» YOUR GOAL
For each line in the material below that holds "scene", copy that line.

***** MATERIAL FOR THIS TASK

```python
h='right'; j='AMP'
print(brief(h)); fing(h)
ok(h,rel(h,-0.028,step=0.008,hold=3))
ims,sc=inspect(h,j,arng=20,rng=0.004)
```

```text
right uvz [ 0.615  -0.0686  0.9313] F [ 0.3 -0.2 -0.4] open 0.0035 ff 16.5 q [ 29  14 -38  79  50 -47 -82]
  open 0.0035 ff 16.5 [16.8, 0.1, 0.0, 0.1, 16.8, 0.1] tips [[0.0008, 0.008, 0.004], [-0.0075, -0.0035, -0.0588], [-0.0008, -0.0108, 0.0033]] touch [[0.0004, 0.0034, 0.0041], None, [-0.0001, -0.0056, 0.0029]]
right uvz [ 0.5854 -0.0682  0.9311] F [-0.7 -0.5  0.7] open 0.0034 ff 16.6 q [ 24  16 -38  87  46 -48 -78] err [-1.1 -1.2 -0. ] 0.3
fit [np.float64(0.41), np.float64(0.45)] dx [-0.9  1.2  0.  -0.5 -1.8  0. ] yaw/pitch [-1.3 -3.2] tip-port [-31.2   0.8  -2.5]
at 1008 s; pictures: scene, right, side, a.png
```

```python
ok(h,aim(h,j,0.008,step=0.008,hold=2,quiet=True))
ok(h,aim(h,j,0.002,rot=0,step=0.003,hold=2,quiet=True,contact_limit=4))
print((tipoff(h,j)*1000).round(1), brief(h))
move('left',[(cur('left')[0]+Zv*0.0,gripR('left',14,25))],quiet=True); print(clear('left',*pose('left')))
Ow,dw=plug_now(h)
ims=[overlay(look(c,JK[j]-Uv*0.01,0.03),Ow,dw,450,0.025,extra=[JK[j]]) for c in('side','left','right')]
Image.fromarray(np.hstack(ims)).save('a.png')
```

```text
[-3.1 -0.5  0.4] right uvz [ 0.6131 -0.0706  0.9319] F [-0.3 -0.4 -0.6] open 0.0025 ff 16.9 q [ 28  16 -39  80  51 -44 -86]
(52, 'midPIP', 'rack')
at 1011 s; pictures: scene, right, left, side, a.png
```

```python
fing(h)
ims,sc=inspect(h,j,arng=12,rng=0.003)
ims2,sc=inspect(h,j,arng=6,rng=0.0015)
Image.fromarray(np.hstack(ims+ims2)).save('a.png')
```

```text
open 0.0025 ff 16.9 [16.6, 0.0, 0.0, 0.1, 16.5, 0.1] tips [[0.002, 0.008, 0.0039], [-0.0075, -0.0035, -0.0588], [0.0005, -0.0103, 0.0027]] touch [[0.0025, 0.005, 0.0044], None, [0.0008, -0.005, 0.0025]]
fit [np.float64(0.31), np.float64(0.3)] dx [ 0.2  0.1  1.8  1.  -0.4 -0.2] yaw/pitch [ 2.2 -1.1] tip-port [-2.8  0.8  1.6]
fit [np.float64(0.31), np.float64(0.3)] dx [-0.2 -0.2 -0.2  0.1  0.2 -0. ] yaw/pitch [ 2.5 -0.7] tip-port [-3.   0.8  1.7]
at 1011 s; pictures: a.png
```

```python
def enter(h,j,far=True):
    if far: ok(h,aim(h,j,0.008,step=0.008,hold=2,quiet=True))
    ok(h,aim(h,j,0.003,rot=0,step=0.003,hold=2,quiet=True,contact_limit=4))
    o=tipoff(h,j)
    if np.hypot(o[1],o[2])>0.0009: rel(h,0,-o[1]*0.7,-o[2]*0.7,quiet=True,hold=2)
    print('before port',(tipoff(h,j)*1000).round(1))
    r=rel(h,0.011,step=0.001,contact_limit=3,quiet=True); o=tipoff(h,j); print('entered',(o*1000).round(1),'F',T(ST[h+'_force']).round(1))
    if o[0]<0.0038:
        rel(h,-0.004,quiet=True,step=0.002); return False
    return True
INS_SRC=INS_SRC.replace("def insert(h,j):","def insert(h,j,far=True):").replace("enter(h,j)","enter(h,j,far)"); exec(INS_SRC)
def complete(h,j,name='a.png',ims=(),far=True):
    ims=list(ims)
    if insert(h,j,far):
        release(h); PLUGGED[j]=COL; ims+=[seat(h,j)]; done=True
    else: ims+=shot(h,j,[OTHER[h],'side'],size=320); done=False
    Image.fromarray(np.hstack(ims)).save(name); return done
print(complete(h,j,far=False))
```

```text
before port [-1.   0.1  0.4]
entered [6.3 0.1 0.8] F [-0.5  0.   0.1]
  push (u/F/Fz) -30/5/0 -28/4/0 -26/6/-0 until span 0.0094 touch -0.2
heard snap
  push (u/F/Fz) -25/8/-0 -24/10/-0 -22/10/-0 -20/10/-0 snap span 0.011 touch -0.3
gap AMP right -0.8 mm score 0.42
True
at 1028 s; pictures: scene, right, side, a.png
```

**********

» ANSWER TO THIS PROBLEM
at 1008 s; pictures: scene, right, side, a.png
at 1011 s; pictures: scene, right, left, side, a.png
at 1028 s; pictures: scene, right, side, a.png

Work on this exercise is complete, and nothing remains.